Свинцовый монумент - читать онлайн бесплатно полную версию книги . Страница 13

Утром, когда на всю казарму прогремела команда: "По-одъем!", Андрей вскочил под впечатлениями ночных сновидений и в предощущении того, что снова придется бежать на плац по тревоге, хватая винтовку и шанцевый инструмент с пирамиды, потом шагать по скользкой дороге на стрельбище и там ежиться под леденящей поземкой, негнущимися пальцами нажимать на спусковой крючок. А пули снова полетят "за молоком", и командир дивизии Зыбин своим твердым, непреклонным голосом будет делать ему новый выговор.

Но все оказалось совершенно привычным. Вскочили, заправили койки, умылись и выстроились на утреннюю перекличку. Старшина оглядывал роту весело, накладок не было. А перед тем как распустить ее, он приказал:

- Путинцев, выйти из строя!

Тихонько переминаясь с ноги на ногу и наливаясь краской стыда, Андрей стоял в ожидании сердитых наставлений старшины.

Но тот, повернувшись к Андрею, сказал вполголоса и с сочувствием:

- Боец Путинцев, а дело-то получается кислое. Тебя с политруком в штаб дивизии вызывают.

Он говорил доверительно и на "ты", явно жалея молодого парнишку. Старшина уже знал, что Зыбин раздраженно сорвал стенгазету - подумать: сорвал стенную газету! - где Путинцев нарисовал каких-то тараканов, которых принял комдив за живых. В чем тут вина Путинцева? И зачем вызывают политрука? Стало быть, по стенгазете вообще разгон большой предстоит.

- Товарищ старшина, мне здорово попадет? - тронутый его доверительным тоном, спросил Андрей.

- Откуда я знаю? Время нынче военное. - Старшина многозначительно нажал на последнее слово.

На политзанятиях командир роты Кобцев тоже говорил о войне. А после него политрук Ярославцев подробно рассказывал о тех обстоятельствах, которые вынужденно привели Советский Союз к вооруженному отпору.

Андрей слушал и думал, что, конечно, если война началась, в сердце своем каждый боец должен считать себя фронтовиком. И ему вспоминались рассказы отца, прораба Федора Ильича о германской, империалистической войне и о войне гражданской. Отец счастливо избежал ранений, а Федор Ильич и порубленный и простреленный. Но о войне и тот и другой говорили, что, если защищаешь Родину, свое правое дело, о смерти не думаешь. То есть думаешь, но не о том, как и где укрыться от нее, а как ее победить. Потому что смерть на войне одолеть можно только смелостью. А того, кто от смерти прячется, она непременно сама найдет.

Он весь ушел в свои мысли. "Надо чувствовать себя и здесь как в бою", говорил политрук. Но ведь как это чувство себе ни внушай, а спать ты будешь все-таки на чистой постели, в теплой казарме, строго по часам заниматься боевой и политической подготовкой, ходить в столовую, в клубе смотреть кинофильмы, а на стрельбище посылать свои пули в деревянные щиты. И оттого что здесь ты попадешь даже в десятки, в самое яблочко, там, на Карельском перешейке, от этого ничего не изменится, не рухнет бетонно-стальная "линия Маннергейма", и своим метким выстрелом здесь, на учебном полигоне, там, в кровавом бою, ни одному советскому бойцу жизнь не сбережешь. Надо, конечно, надо чувствовать себя фронтовиком, но этого мало...

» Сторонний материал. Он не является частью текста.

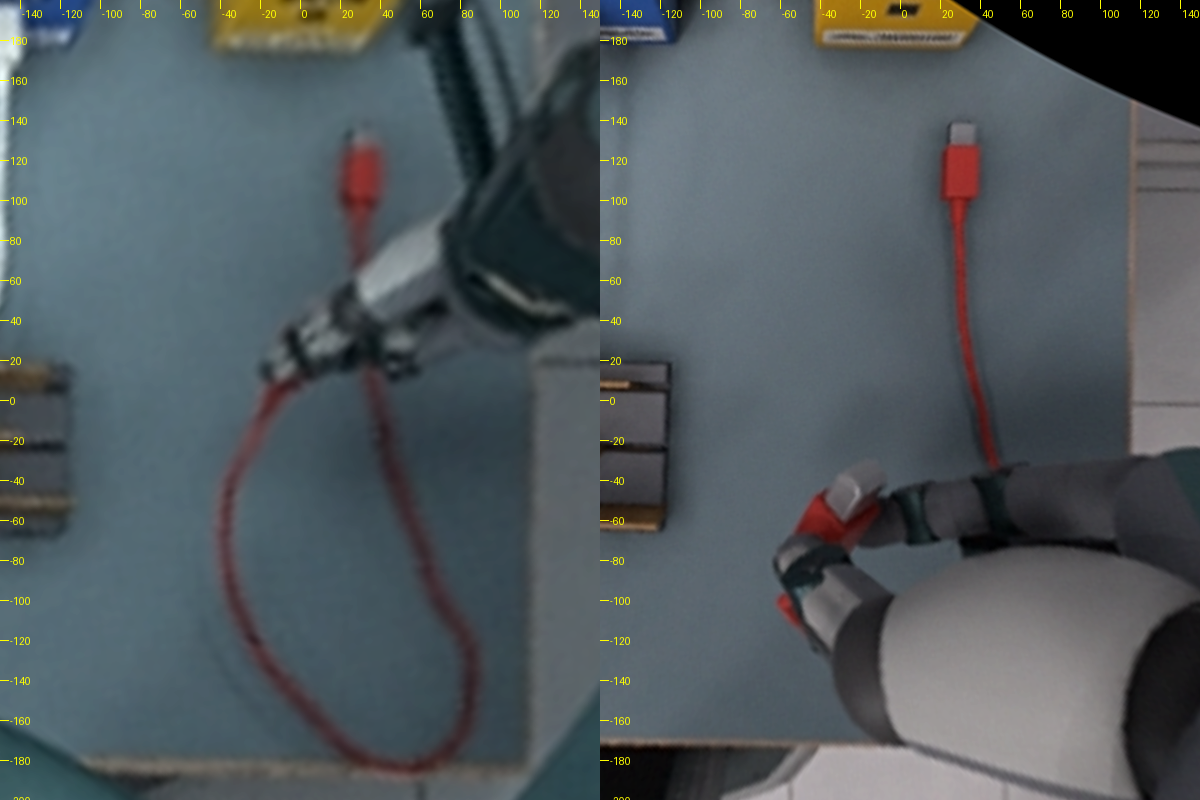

- Красноармеец Путинцев, почему вы не слушаете? - недовольно спросил политрук. - Что вы уперлись взглядом в окно? Кроме снега, там нет ничего.

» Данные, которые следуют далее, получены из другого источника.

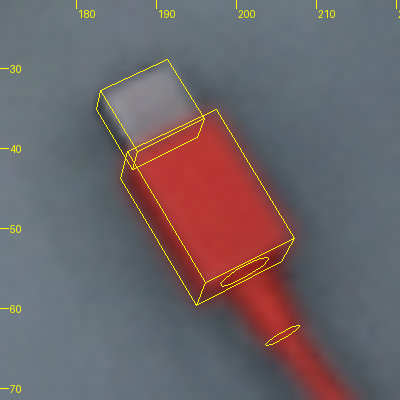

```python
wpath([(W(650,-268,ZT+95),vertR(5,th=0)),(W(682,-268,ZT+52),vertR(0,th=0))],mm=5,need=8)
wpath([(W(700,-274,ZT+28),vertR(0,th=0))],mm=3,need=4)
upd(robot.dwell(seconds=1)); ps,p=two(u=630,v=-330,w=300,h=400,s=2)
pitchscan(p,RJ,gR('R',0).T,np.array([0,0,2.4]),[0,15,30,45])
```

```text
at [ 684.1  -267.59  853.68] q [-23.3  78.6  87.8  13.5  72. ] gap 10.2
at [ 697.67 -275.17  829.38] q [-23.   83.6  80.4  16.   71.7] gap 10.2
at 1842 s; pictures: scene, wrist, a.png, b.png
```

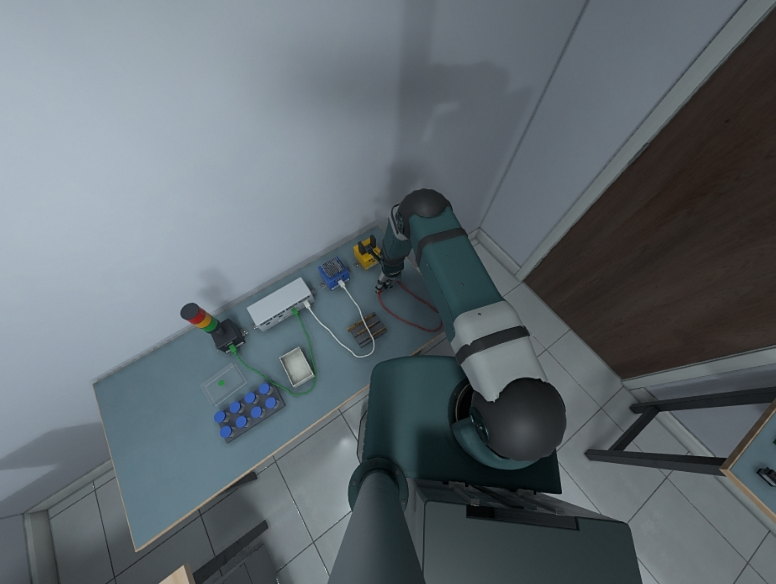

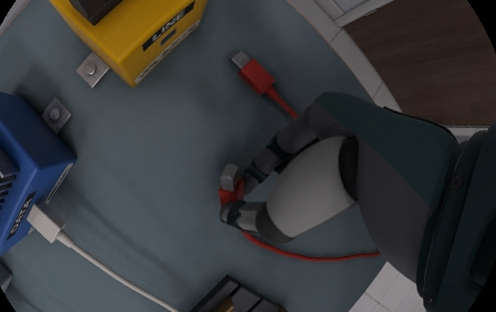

За окном действительно кружилась легкая метелица, смутными силуэтами выделялись поодаль стоящие несколько безлистых тополей. Но Андрей и этого не видел.

- Виноват, товарищ политрук. - поднимаясь, сказал он. - Прошу прощения, задумался.

Ярославцев жестом приказал сесть. Но лицо у него осталось хмурым.

С таким же хмурым лицом он ехал потом в машине вместе с Андреем к штабу дивизии. Зеленый "козел" подпрыгивал на неровностях дороги, местами юзом полз по гололеду. Андрей сидел на заднем сиденье, политрук - рядом с шофером. Путь до штаба дивизии был неблизким, метелица забивала ветровое стекло, и шофер вел машину с большой осторожностью. Политрук то и дело поглядывал на часы - не опоздать бы, ведь к Зыбину вызваны, - иногда поторапливал водителя.

И все же к штабу они подъехали с опозданием на шесть минут.

Зыбин в своем большом кабинете сидел один, склонившись над "Кратким курсом истории партии" и делал выписки. На длинном столе для заседаний, стоявшем сбоку, Андрей сразу увидел злополучную стенгазету.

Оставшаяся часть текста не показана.